First off thanks for the wonderful resource! Secondly, I am currently about to register into my 2nd year of undergrad going for a Bsc Earth Science and have a wide range of choices for options that I can specialize in as a sort of minor. I would like to pursue an Msc Petroleum Geology at Aberdeen, Imperial or Heriot-Watt for my graduate studies so my question to you is for someone that has ambitions in Petroleum Geology what is the best subject to minor in? I can choose between Physics, Chemistry or Mathematical Modelling + Differential equations / Linear Algebra.
I have spent a lot of time looking at the requirements for entry into the Msc programmes but all the info they give is quite general, proven academic ability in basic geology with a Bsc Geology or Earth Science. Which option in your opinion is going to help me the most in grad school? On a side note, I am quite interested in petrophysics and might enjoy moving on that path after grad school since there doesn't seem to be any dedicated Msc strictly for that discipline and I have been told it comes down to your Master's thesis to help move you in that direction.
One other unrelated question is about technical / management career paths in the majors. Do many Geologists choose to move over to the management side later in their careers and do Geologists get promoted quite readily in comparison to other oil and gas professions? How about petrophysicists? Do you have an opinion on the job outlook for petrophysicists compared to geologists?
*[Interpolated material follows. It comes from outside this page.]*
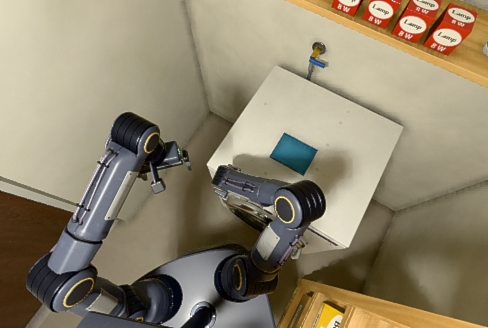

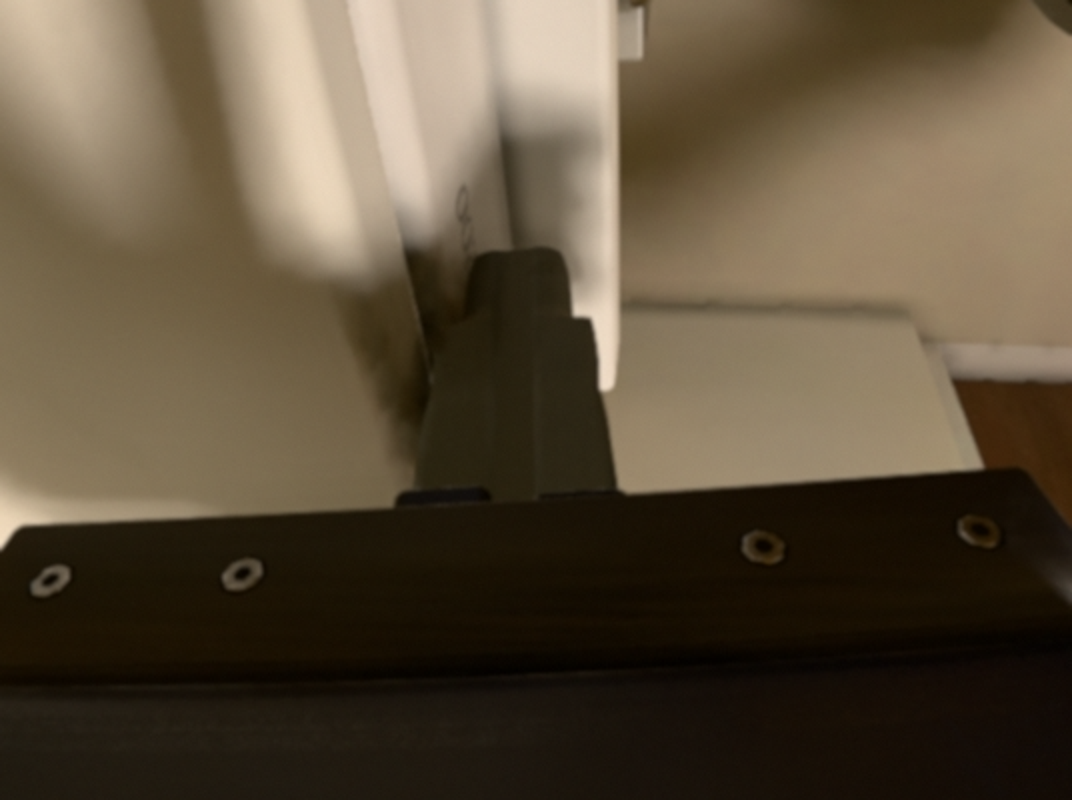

Thank you so much for any help!
Petrophysics is a good area, it is very important now what with the LWD (Logging While Drilling) that is so necessary for the exploitation by horizontal well drilling of the unconventional oil and gas plays.
A friend of mine was a PhD petrophysicist, chief petrophysicist for Pathfinder a former subsidiary of Halliburton that was spun off as a private company. He was doing very well for himself and has retired.
For that field I would say that a good grounding in physics and math is essential. I am not sure you need a specific minor, but split your electives between classes in those areas. I have another petroleum engineer friend who went back to school to get his PhD in PE from Stanford and he did the highlevel math route by first getting his MS in mathmatics, but for a petroleum geologist, that might be over kill.
Geology particularly Petrolum Geology has become much more quatitative than when I first started out back in 1980. Computer science is also a big necessity. Software runs the industry now. I help produce one of the three industry leading packages. There is Petrel, Landmark and Kingdom. I lead the Kingdom team of geologists and geophysicists that test the product. I worked at Schlumberger on Petrel as well. The software has allowed the industry to do more than was ever imagined after the massive layoffs in the late 1980's when companies laid off 40-50% of their geoscientists. Many never returned. Software allowed those remaining to do more. The founder of my company, was one of those laid off and he founded his own company and eventually sold his share of it for about $200 million. So rather focus on a minor in one area, be sure you have a good grounding in higher math, physics and computer science. Not the geeky level of Comp Sci, but rather, the actual software. Find out what packages the school has, we give ours out for free to universities as do our competitors, since graduates then are our best advocates in the companies for which they go to work. But some exposure to them is mandatory for being competitive when job hunting.